SHELL nie jest typowym tytułem, po który zdecydowałabym się sięgnąć pomiędzy wykładami. Mimo wszystko już sama okładka zachęca potencjalnego czytelnika do lektury, i tak też było w moim przypadku. Została wykonana naprawdę estetycznie i ma w sobie ten element, który sprawia, że ciężko oderwać od niej wzrok. Nie jest przekombinowana, a mimo to dość długo wpatrywałam się w nią przed lekturą.
Jednak to opis był tym, co ostatecznie przykuło moją uwagę. Już tutaj widać, że autor nie dość, że ma pomysł na historię, to w dodatku chce połączyć kilka dość ciężkich tematów z apokalipsą. Trudno mi na tym etapie ukryć podekscytowanie możliwościami, które może przede mną skrywać fabuła.

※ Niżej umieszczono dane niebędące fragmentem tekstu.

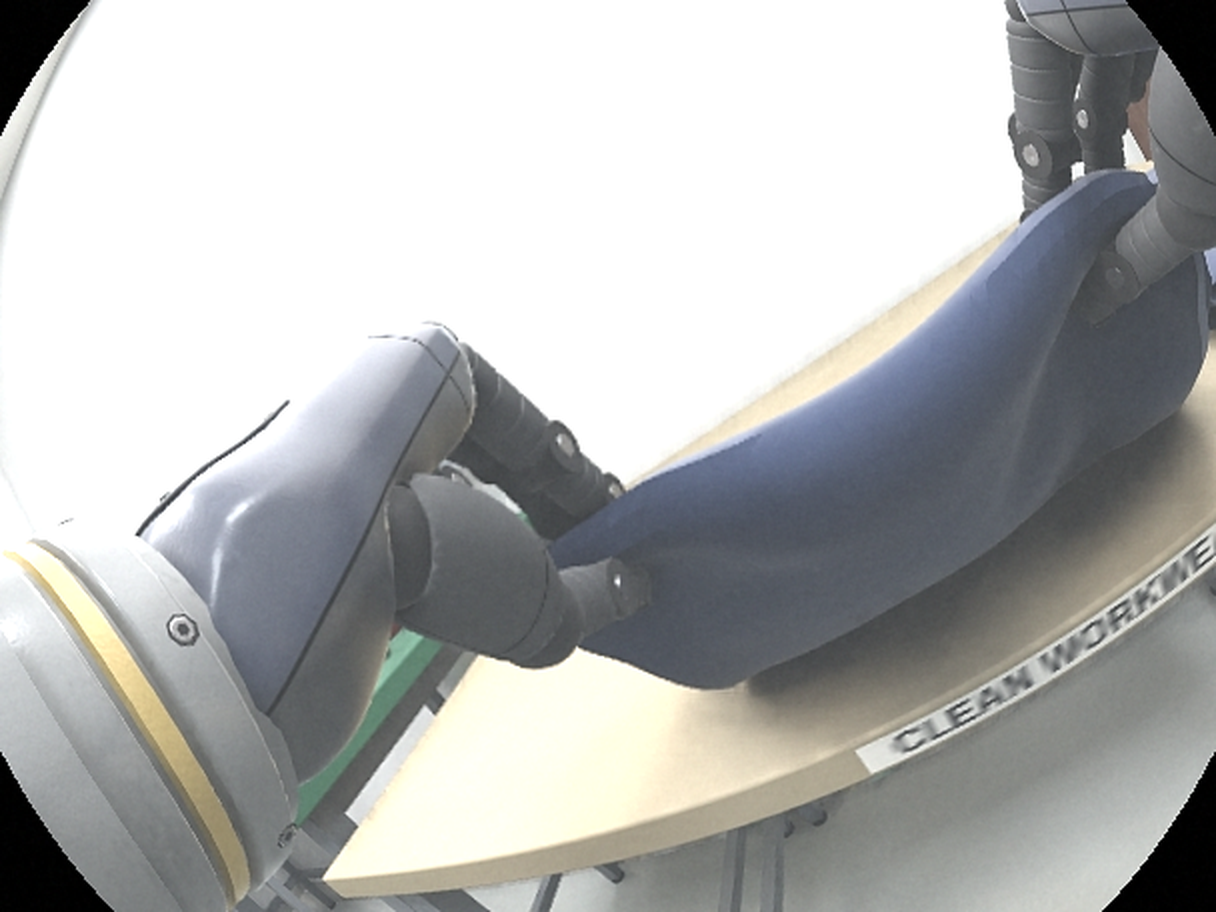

Już od początku przypadł mi do gustu motyw pamiętnika Rena. Zbudował on ciekawą perspektywę, dzięki której niektóre sytuacje nabierały więcej sensu, jak chociażby sama organizacja VEIL. I choć na początku budował on świetną narrację, tak z czasem nie byłam już tak do niego przekonana. Sprawił on, iż przestałam się przejmować życiem głównego bohatera, doskonale wiedząc, że nic nie może mu się stać, bo przecież zostawił po sobie notatki. Dodatkowo „nowe czasy" (tak będę określać rozdziały z perspektywy potomków), choć z początku stanowiły ciekawe uzupełnienie, momentami zdawały się zlewać z płynnie idącą fabułą na właściwej osi czasu. Przez brak rozróżnień kilka razy zdarzyło mi się kompletnie wypaść z rytmu, bo musiałam się cofnąć o cały akapit.
Jednak zanim zajmę się fabułą, najpierw muszę sobie trochę pogadać o Renie.

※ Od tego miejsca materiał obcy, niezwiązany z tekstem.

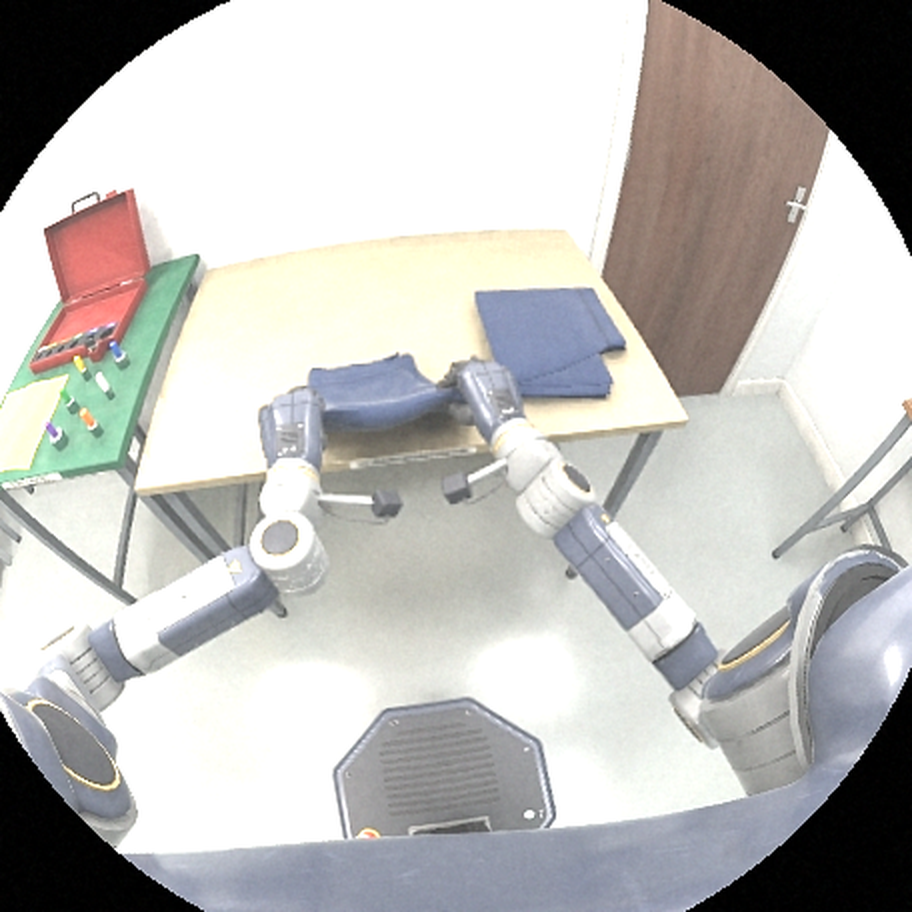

Jest on dla mnie skomplikowaną postacią; z początku potrafiłam go lubić i mu kibicować, jednak wraz z upływem czasu moje podejście do niego zmieniło się o 180 stopni. Choć był on przedstawiany jako inteligentny i oziębły, ja określiłabym go raczej jako chaotycznego czy niezniszczalnego. Miał on naprawdę duży potencjał — zaczynając na jego dzieciństwie spędzonym w sierocińcu, a kończąc na wyrobieniu sobie opinii jednego z najlepszych policjantów (co notabene bardzo mnie bawi w kontekście jego średnio udanego pościgu przez palenie papierosów czy wycofanie się z misji antyterrorystycznej na bankiecie, tak o). I tak, myślałam, że to właśnie on będzie wykorzystany w tym detektywistyczno-kryminalnym wątku.

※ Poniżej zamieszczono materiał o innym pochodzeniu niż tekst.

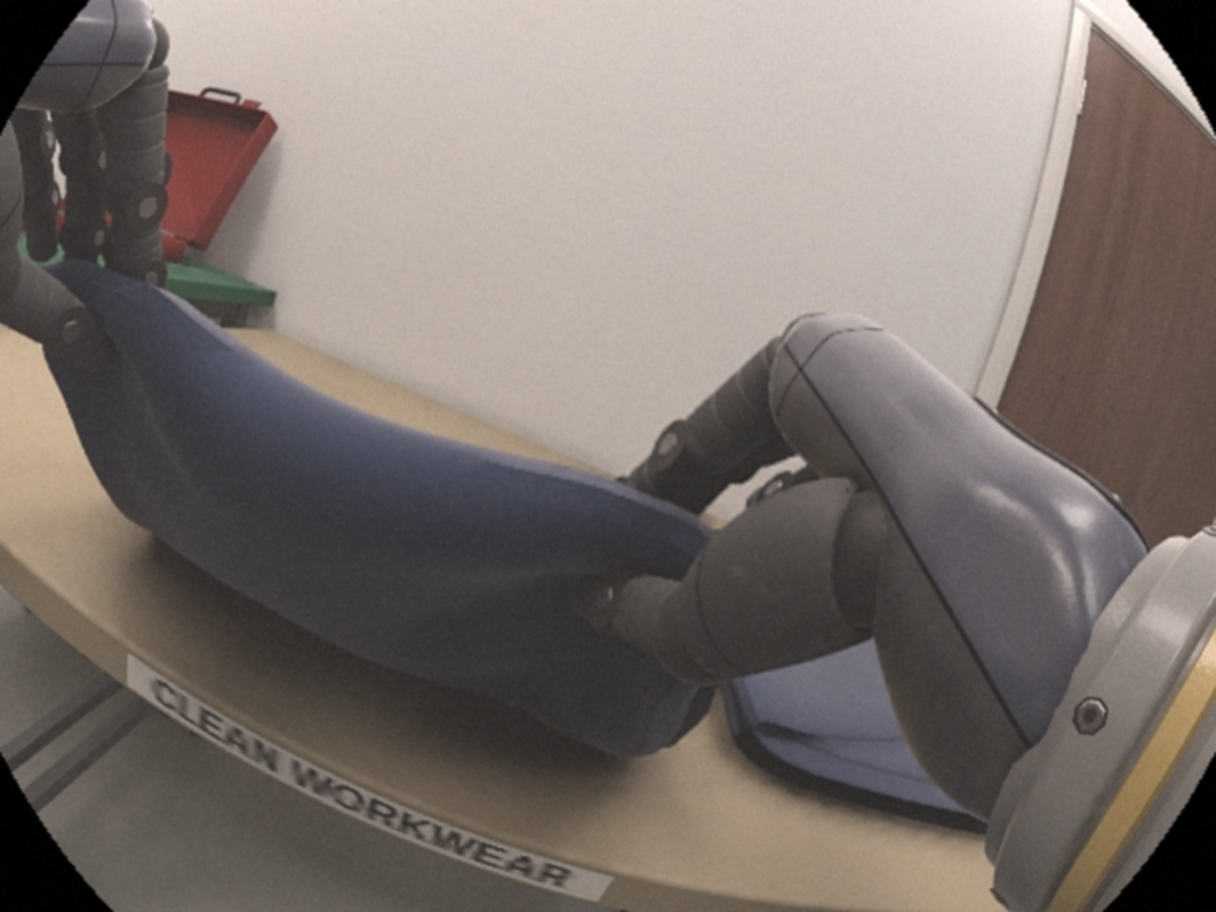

Liczyłam również na jakiekolwiek nawiązania do przeszłości czy wskazanie na prawa kopuły, które wyróżniłyby ją od wielu innych postapo mieścinek. Niestety i tu czekało mnie jedynie rozczarowanie, ponieważ całe śledztwo Rena opierało się na szczęściu; na tym, że terroryści akurat w tym momencie wrócą, nie zmieniając wcześniej blach, że nikt go nie postrzeli ani nie nakryje, zanim sam nie zdecyduje się ujawnić, przetrwaniu i dziwnej odporności po narkotyku, na ucieczce przed mutantami i wiecznym wpadaniu na osoby, które uważają go za wartościowego, nawet jeśli taki w żadnym wypadku nie jest. Przy okazji chcę tu zwrócić uwagę na „znikające z ręki bohatera rany szarpane" pomiędzy dziewiątym a dziesiątym rozdziałem. Wpierw jest mowa o ogromnym bólu wiążącym się z brakiem odwagi, żeby na ranę spojrzeć, by akapit później bohater nie miał z kończyną żadnych problemów pomimo śladów setek zębów zwierzęcia. Trochę przypomina mi tym Ethana Wintera z Resident Evil, bo ten też zawsze regenerował się jak gdyby nigdy nic, ale tam miało to przynajmniej jakiekolwiek podstawy.
CZYTASZ
Pink Waves |Recenzje|
RandomRecenzje. Analizy. Bullshitting. Nie no, po prostu recki. Witamy Was w miejscu, w którym możecie zgłosić swoje opowiadanie i odczuć skutki tej decyzji. Za bramkami nie ma już powrotu, ani łapania za "cykorołapę", więc lepiej dobrze zapnijcie pasy :...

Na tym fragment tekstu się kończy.